The United States granted China permanent normal trade relations (PNTR) status in 2000, ensuring that Chinese goods would face low tariffs when entering the U.S. market. In 2001, China officially joined the World Trade Organization. Over the next decade, imports from China into the United States accelerated.
In 2016, economists David H. Autor, David Dorn, and Gordon H. Hanson published the paper “The China Shock: Learning from Labor-Market Adjustment to Large Changes in Trade.” They found that between 1997 and 2011, increased imports from China caused the U.S. manufacturing sector to directly or indirectly lose about 2 million jobs, including 985,000 manufacturing jobs. The hardest hit sub-industries were those with low-skilled workers, such as apparel, textiles, footwear, and computer and electronic parts.
Party-State Capitalism
The Information Technology and Innovation Foundation (ITIF) points out that Chinese Communist Party (CCP) policymakers fundamentally reject the classic trade concept of “comparative advantage”—the principle that countries should specialize in producing the goods or services they are most efficient at and then trade for the rest. Instead, the CCP seeks “absolute advantage” across a range of industries, from high-speed rail and steel to semiconductors, vitamins, and solar panels.
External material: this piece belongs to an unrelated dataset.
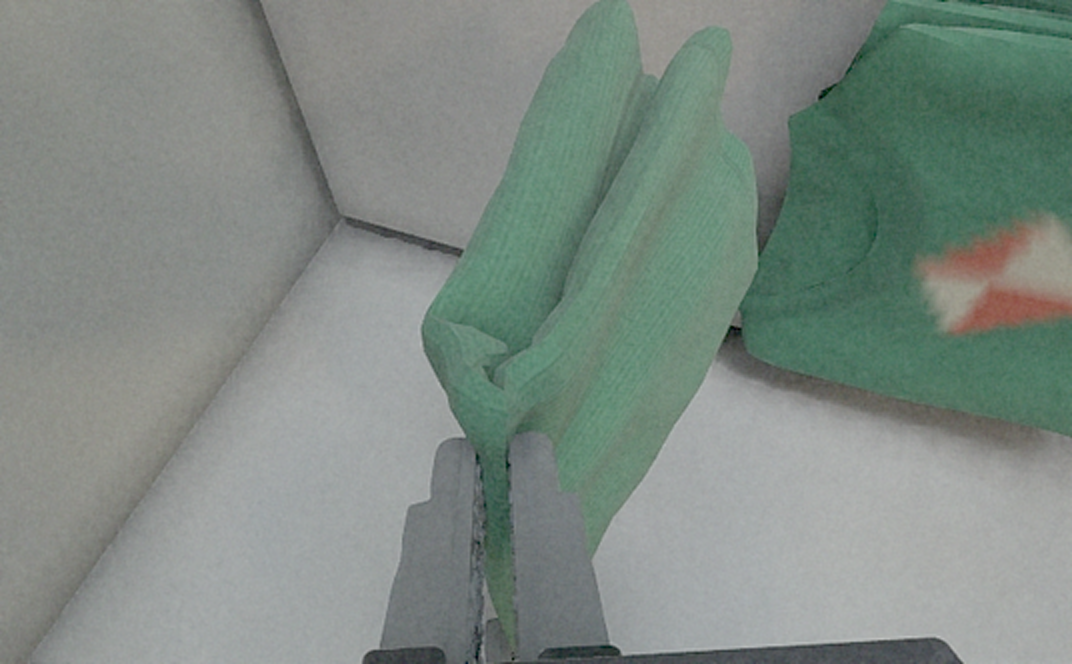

In their book “Subsidies to Chinese Industry: State Capitalism, Business Strategy, and Trade Policy,” George T. Haley and Usha C.V. Haley wrote that the CCP’s strategy has long been to “aggressively subsidize targeted industries to dominate global markets.”
The book noted that in the 2000s, China provided nearly $100 billion in subsidies to three industries alone: $33 billion to the paper industry, $28 billion to auto parts, and $27 billion to the steel industry.